Die Veröffentlichung umfasst zwei verschiedene Größen: das robustere gpt-oss-120b, das für den Betrieb auf einer einzelnen Nvidia-GPU konzipiert ist, und das leichtere gpt-oss-20b, das auf einem Consumer-Laptop mit 16 GB Arbeitsspeicher laufen kann. Dies ist OpenAIs erstes öffentlich veröffentlichtes „offenes“ Sprachmodell seit GPT-2, das vor mehr als fünf Jahren debütierte.
OpenAI gab an, dass diese neuen offenen Modelle in der Lage sind, komplexe Anfragen an die leistungsfähigeren, in der Cloud gehosteten KI-Modelle des Unternehmens zu senden. Dieser hybride Ansatz bedeutet, dass Entwickler, wenn ein offenes Modell eine bestimmte Aufgabe, wie die Bildverarbeitung, nicht ausführen kann, es mit einem der leistungsfähigeren, proprietären Modelle von OpenAI verbinden können.
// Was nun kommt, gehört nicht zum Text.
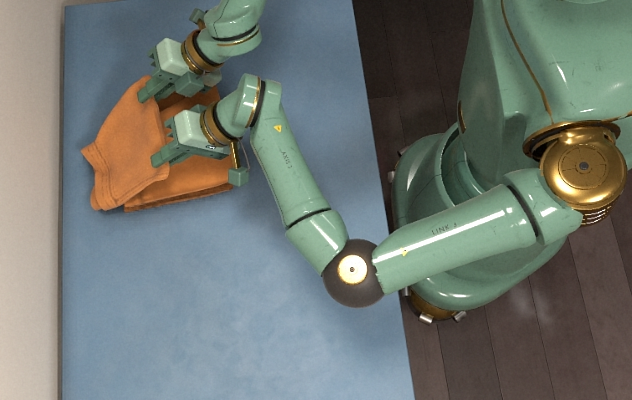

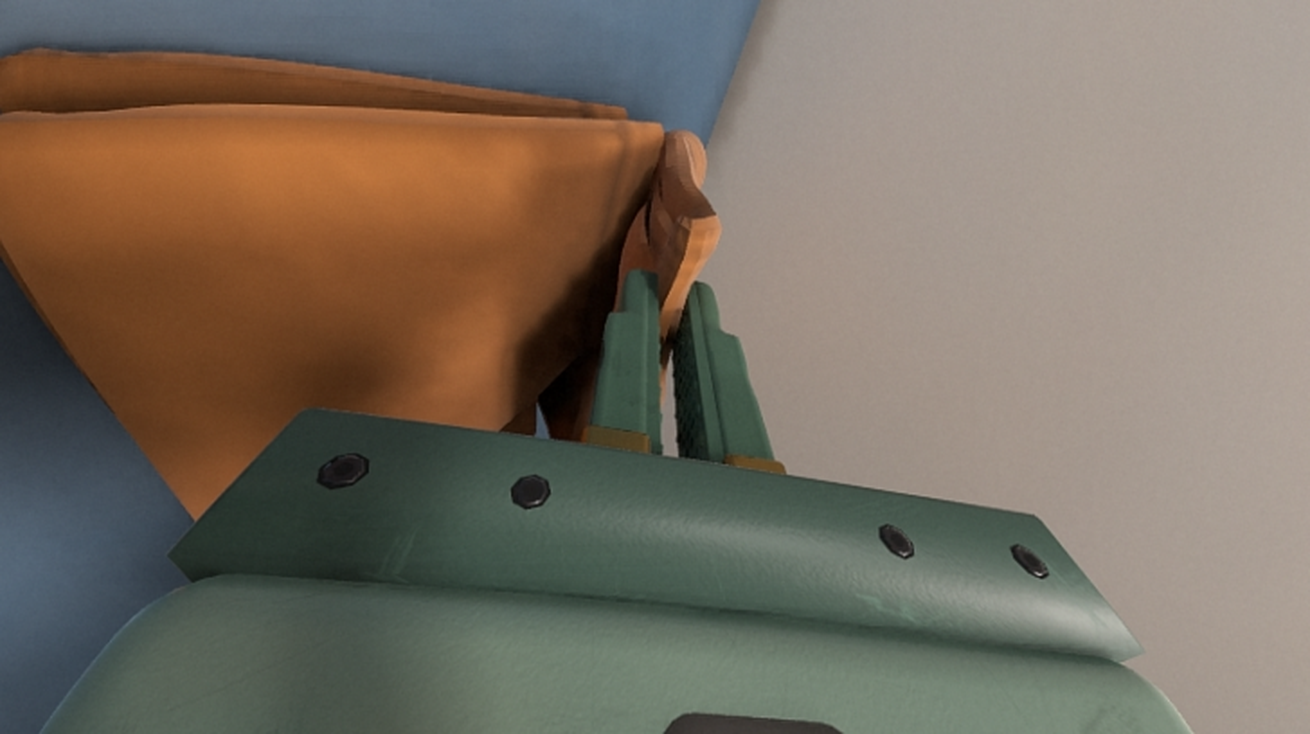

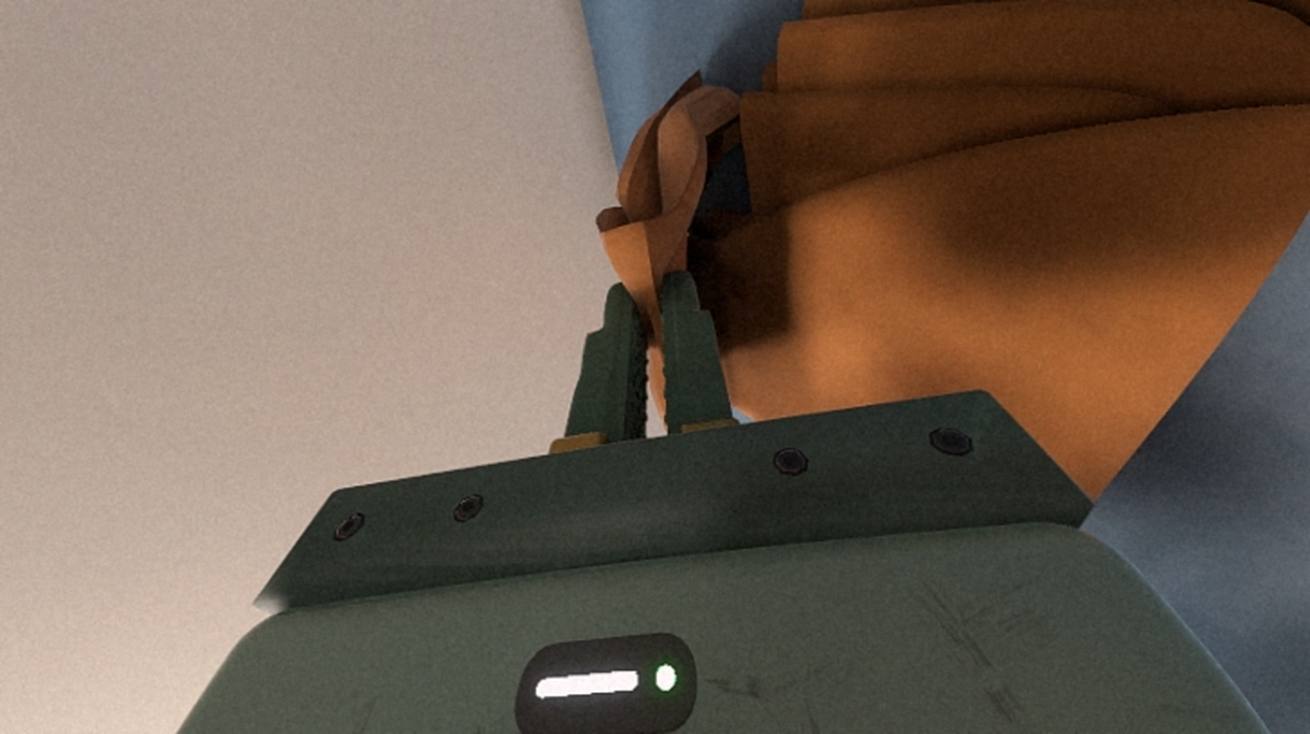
Obwohl OpenAI in den Anfängen Open-Sourcing befürwortete, verfolgte das Unternehmen überwiegend eine proprietäre, quellgeschlossene Entwicklungsstrategie. Dieser Ansatz war maßgeblich am Aufbau eines substanziellen Geschäfts beteiligt, indem API-Zugang zu seinen KI-Modellen für Unternehmen und Entwickler verkauft wurde. CEO Sam Altman äußerte jedoch im Januar seine Überzeugung, dass OpenAI bezüglich des Open-Sourcing seiner Technologien „auf der falschen Seite der Geschichte“ gestanden habe.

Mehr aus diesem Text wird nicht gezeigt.